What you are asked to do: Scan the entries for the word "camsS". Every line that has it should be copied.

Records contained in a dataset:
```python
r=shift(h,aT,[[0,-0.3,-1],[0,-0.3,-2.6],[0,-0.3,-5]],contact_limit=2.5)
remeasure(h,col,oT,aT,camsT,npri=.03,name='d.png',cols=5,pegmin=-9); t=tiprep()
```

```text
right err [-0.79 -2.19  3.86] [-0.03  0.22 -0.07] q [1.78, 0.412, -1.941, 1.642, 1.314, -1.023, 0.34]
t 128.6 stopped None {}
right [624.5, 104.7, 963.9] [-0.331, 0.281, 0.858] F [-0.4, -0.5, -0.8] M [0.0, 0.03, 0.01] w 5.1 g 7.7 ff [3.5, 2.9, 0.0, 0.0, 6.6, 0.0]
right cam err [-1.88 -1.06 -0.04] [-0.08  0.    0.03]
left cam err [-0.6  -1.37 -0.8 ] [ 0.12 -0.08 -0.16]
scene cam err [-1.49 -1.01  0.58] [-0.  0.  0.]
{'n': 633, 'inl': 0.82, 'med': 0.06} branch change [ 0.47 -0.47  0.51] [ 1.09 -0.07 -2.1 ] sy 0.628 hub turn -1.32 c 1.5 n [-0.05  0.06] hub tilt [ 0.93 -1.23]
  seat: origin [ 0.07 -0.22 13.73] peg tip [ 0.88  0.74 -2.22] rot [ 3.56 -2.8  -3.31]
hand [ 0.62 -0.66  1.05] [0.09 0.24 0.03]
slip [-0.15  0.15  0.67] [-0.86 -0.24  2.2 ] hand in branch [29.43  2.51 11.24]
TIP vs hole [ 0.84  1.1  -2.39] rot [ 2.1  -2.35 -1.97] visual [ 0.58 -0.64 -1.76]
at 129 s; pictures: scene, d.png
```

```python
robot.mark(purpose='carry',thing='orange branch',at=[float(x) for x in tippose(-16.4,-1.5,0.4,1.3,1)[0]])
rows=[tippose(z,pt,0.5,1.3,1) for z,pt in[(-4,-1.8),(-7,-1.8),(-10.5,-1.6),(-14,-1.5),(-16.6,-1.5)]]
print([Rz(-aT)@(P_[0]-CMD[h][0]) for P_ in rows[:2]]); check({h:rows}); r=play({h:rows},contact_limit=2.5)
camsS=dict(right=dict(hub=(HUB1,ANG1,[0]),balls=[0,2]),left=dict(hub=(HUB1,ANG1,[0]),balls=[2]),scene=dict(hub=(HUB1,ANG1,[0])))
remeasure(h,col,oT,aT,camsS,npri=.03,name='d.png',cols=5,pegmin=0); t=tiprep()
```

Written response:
camsS=dict(right=dict(hub=(HUB1,ANG1,[0]),balls=[0,2]),left=dict(hub=(HUB1,ANG1,[0]),balls=[2]),scene=dict(hub=(HUB1,ANG1,[0])))
remeasure(h,col,oT,aT,camsS,npri=.03,name='d.png',cols=5,pegmin=0); t=tiprep()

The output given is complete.